Analysts had expected a loss of $ 79 million on revenue of $ 5.7 billion, according to data firm Refinitiv. Imperial lost $ 526 million on revenue of $ 3.7 billion in the second quarter.
Rival Oil Sands Suncor Energy Inc., Cenovus Energy Inc., Husky Energy Inc. and MEG Energy Corp. all reported third-quarter losses earlier this week due to lower oil prices – all but Cenovus also reported lower production.
Like the others, Imperial has focused on reducing costs.
“At the end of March, we pledged to achieve spending cuts totaling $ 1 billion, which included a $ 500 million reduction in capital spending as well as $ 500 million less spending.” , Corson said.

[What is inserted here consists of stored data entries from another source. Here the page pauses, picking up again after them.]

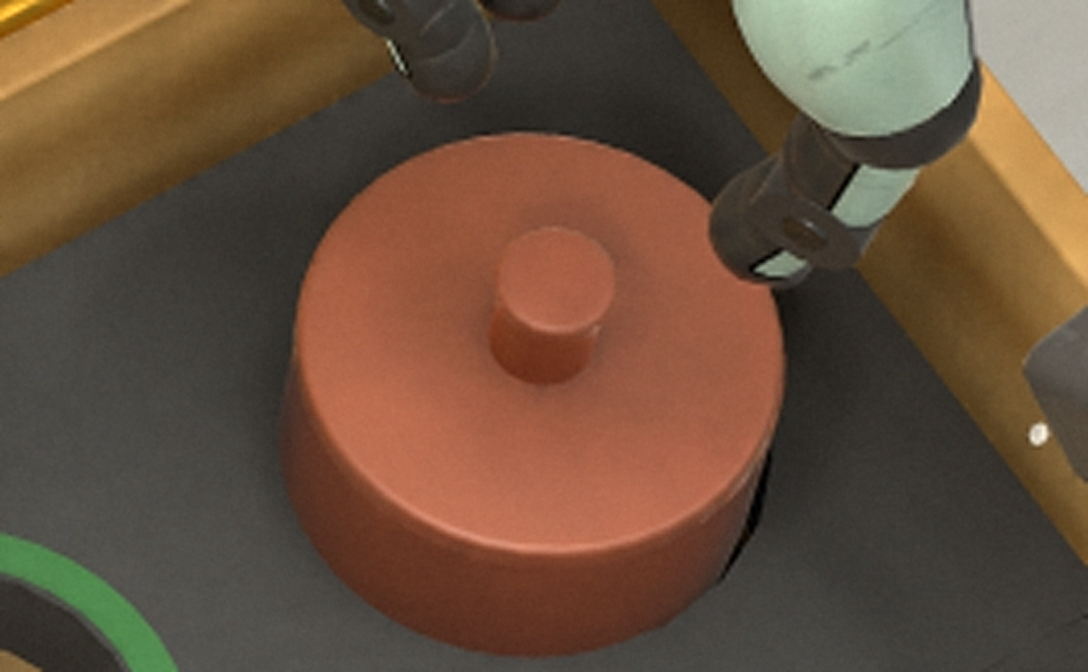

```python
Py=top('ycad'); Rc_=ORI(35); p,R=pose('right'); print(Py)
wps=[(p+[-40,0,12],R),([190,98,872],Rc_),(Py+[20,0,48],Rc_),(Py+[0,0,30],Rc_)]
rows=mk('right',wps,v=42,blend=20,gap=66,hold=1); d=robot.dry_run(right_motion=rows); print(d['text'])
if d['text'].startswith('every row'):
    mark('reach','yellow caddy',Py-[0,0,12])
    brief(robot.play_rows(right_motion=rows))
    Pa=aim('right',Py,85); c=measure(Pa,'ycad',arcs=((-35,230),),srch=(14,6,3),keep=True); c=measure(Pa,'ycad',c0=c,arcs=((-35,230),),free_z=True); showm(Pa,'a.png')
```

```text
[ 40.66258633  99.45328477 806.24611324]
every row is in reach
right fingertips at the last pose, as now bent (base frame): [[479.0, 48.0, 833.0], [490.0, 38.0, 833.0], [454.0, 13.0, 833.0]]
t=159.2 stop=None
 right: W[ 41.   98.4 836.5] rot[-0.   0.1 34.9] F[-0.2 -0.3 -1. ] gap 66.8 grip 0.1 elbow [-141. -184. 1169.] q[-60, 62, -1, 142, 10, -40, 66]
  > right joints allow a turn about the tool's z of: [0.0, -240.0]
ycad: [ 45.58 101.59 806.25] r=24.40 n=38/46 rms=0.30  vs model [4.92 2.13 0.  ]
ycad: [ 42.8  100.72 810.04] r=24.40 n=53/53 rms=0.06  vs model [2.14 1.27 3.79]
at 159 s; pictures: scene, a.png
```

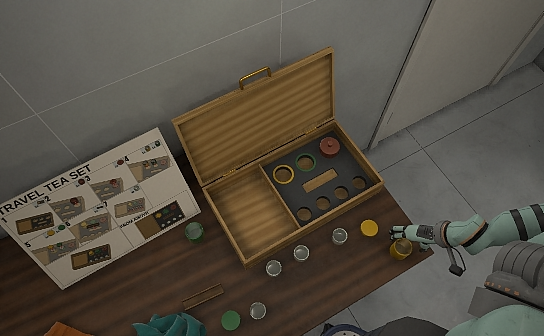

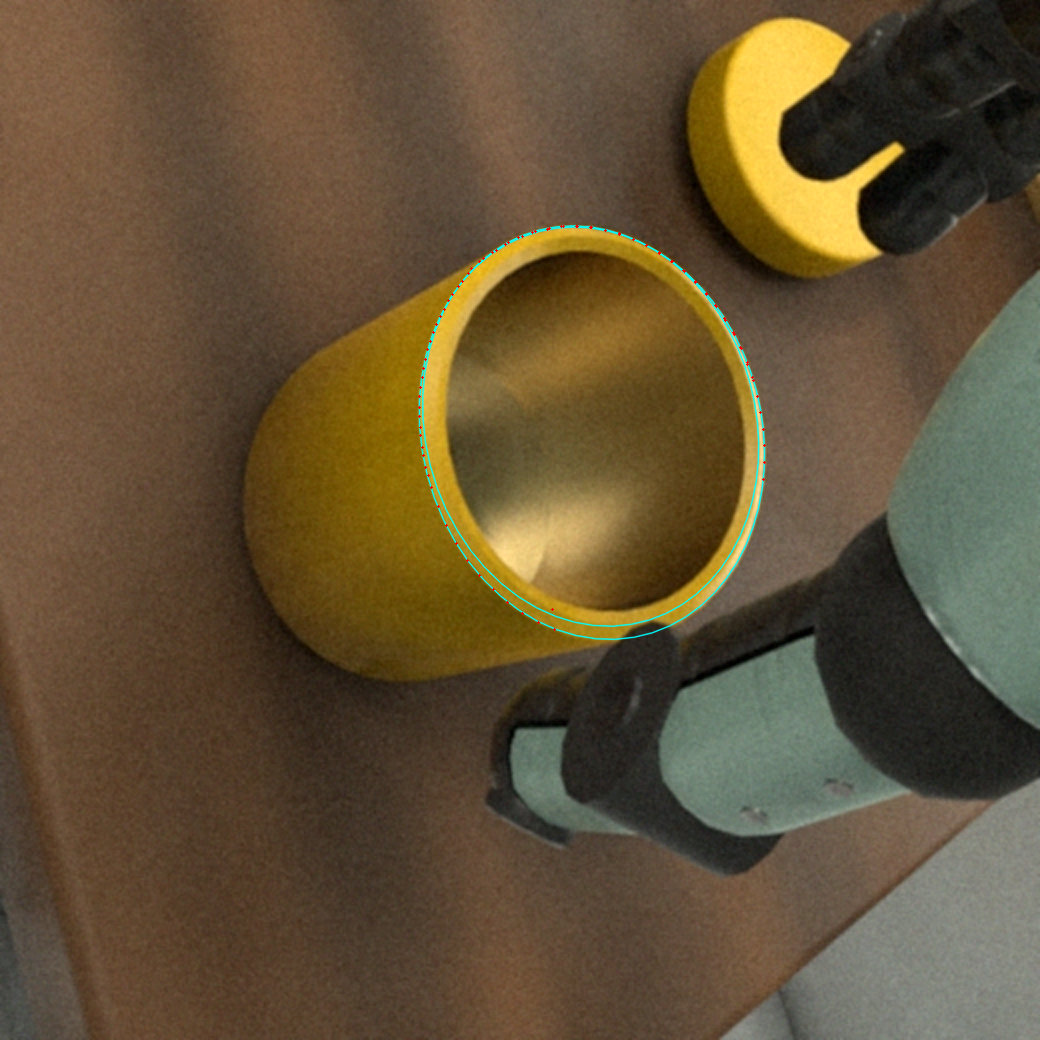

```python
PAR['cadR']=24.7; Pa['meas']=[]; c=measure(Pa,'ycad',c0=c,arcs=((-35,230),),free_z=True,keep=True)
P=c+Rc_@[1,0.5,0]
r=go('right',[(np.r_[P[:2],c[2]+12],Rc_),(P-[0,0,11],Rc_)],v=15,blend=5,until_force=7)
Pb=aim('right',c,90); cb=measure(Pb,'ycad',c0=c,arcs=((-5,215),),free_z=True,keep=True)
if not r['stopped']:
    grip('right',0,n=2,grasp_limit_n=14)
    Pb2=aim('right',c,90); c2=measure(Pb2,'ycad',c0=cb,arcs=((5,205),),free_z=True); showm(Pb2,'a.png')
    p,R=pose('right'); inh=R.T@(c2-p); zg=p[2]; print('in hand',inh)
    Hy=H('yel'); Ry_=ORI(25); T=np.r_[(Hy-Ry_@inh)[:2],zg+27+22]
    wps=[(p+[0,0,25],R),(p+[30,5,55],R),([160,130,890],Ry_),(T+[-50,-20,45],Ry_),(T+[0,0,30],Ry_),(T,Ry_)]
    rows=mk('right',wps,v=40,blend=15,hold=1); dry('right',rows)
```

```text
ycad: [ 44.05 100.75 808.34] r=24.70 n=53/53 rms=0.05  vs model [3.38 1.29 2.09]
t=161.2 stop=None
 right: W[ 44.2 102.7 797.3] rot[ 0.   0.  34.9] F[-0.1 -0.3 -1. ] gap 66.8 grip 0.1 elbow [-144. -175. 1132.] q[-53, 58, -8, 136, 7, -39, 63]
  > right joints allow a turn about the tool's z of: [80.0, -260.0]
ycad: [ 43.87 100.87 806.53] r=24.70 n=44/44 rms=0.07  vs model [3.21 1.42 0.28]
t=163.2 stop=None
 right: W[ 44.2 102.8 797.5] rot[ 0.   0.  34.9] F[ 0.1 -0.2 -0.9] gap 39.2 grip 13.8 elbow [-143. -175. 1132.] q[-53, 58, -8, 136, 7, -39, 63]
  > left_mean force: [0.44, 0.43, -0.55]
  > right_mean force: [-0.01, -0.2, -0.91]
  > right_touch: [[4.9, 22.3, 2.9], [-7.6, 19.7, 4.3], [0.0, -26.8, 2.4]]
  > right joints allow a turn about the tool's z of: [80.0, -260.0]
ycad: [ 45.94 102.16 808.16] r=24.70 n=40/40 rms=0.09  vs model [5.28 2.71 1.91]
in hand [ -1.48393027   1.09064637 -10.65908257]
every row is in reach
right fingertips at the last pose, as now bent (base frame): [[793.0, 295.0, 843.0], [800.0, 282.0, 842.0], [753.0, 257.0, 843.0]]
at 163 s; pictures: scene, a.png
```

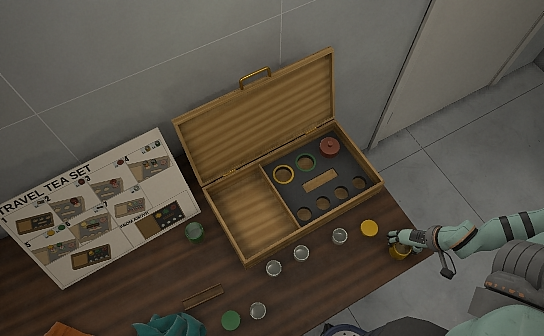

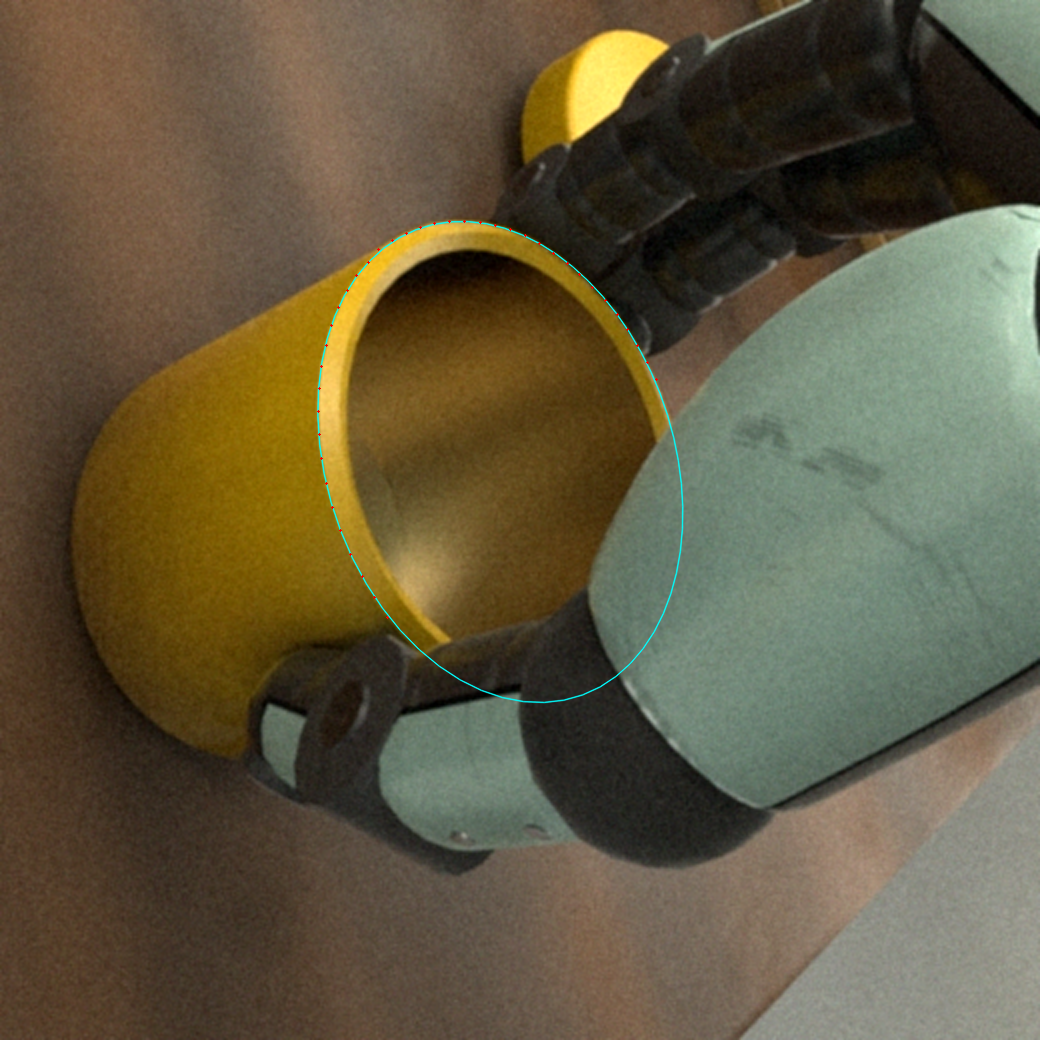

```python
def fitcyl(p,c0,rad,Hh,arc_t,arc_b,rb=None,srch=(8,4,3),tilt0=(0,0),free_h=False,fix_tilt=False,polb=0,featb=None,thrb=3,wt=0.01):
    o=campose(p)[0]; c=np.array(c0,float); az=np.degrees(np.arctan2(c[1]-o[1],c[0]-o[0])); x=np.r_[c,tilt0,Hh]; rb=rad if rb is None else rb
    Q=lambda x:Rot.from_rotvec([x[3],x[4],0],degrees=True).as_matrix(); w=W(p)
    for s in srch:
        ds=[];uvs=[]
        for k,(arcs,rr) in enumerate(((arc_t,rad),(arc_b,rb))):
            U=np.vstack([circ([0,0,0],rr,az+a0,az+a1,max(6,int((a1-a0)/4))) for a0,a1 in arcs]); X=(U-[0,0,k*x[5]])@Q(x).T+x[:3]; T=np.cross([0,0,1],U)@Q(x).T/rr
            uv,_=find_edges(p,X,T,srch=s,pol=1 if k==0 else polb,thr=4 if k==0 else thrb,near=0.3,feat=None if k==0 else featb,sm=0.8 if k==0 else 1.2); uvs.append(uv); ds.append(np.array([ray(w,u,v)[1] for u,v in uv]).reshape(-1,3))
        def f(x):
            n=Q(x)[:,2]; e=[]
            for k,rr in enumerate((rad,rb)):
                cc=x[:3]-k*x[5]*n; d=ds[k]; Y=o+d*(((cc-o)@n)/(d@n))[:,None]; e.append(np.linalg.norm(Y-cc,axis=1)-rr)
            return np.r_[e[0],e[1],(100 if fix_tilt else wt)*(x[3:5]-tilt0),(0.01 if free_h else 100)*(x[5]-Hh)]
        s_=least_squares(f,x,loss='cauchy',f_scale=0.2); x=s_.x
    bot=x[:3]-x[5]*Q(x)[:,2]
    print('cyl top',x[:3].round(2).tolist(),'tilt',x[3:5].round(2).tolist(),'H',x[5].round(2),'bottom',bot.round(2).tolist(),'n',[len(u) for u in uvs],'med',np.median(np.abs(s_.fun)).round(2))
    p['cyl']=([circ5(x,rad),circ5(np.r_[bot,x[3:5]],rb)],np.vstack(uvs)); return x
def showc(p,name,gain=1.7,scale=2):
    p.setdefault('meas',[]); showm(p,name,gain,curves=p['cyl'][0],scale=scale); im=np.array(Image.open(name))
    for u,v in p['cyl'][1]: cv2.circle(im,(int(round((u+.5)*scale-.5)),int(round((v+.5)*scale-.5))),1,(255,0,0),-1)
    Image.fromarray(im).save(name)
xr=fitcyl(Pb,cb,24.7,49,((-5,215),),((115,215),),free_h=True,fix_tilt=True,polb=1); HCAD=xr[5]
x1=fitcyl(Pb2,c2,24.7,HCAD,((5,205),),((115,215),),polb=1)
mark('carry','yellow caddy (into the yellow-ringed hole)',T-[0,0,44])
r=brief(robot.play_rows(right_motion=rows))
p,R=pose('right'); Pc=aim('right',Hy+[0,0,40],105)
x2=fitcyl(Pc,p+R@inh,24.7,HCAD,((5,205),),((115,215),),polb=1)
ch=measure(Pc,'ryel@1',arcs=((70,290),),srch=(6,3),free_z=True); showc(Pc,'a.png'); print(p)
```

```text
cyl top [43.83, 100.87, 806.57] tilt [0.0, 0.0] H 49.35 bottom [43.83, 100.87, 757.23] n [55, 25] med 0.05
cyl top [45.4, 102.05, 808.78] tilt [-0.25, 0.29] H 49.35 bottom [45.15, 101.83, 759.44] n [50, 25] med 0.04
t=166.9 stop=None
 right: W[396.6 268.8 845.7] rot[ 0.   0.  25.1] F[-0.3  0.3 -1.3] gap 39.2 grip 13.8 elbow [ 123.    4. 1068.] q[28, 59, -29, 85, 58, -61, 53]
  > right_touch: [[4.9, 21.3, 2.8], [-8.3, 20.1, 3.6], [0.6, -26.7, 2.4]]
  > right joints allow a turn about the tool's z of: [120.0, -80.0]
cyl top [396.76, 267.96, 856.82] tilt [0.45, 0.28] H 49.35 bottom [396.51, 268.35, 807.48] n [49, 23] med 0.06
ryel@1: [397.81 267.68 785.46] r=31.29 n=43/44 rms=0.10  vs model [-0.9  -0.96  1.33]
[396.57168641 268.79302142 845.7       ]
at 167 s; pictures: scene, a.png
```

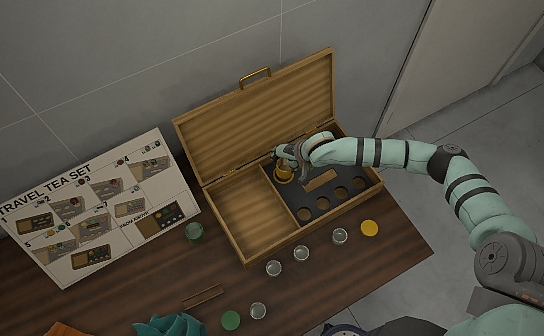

“At the end of the quarter, our production and manufacturing expenses are down $ 813 million from the first nine months of 2019 … and our capital spending is down more than 50%, a savings of 700 millions of dollars.
Capital expenditure revised downwards
Imperial revised its capital spending for 2020 to $ 900 million, down about $ 250 million from the middle of its last forecast update, although Corson said they would likely increase. in next year’s budget.
Production averaged 365,000 barrels of oil equivalent per day in the third quarter, up from 407,000 bpd in the same period of 2019, but down from 347,000 bpd in the second quarter, the company said.
Its Kearl oil sands mine was forced to close for two weeks in September after the Polaris diluent pipeline was taken offline to fix a leak. This has prevented Kearl from receiving the light oil he needs to dilute the heavy bitumen to flow through a pipeline.
Corson said mine production hit a record 313,000 barrels of bitumen per day in the four weeks following the restart and averaged 300,000 bpd in October, well above capacity of 280,000 bpd expected after the addition of additional ore crushers last year.
Potential job cuts in Canada
Alberta’s announcement last week to suspend oil production quotas in December was welcomed by Corson, but he said the province’s retention of the right to roll back quotas in 2021 creates an “overhang of ‘uncertainty’.
Imperial Oil shares are 70% owned by U.S. energy giant ExxonMobil, which said Thursday 1,900 U.S. employees will lose their jobs as part of its plan to reduce its workforce. worldwide work of about 15%.
It is also assessing possible job cuts in Canada, but a spokeswoman said Thursday it was “premature” to talk about it, adding that she intended to contact ExxonMobil Canada employees. in the next weeks.
Corson said in the call that Imperial had reduced the number of subcontractors it employed without saying how much or whether full-time staff had been affected by the cost reduction.
Earlier this week, Cenovus and Husky said they would cut up to one in four jobs, potentially more than 2,000 workers, if their merger announced last Sunday is completed as scheduled early next year.
Suncor announced in early October that it will cut up to 1,930 jobs in 18 months to reduce the total workforce by 10 to 15 percent.
Job cuts are also expected at the Canadian operations of Royal Dutch Shell, which announced in September that it would cut between 7,000 and 9,000 jobs globally by the end of 2022 and, to a lesser extent, at BP. , which announced in June that it would cut around 10,000 jobs from its global workforce.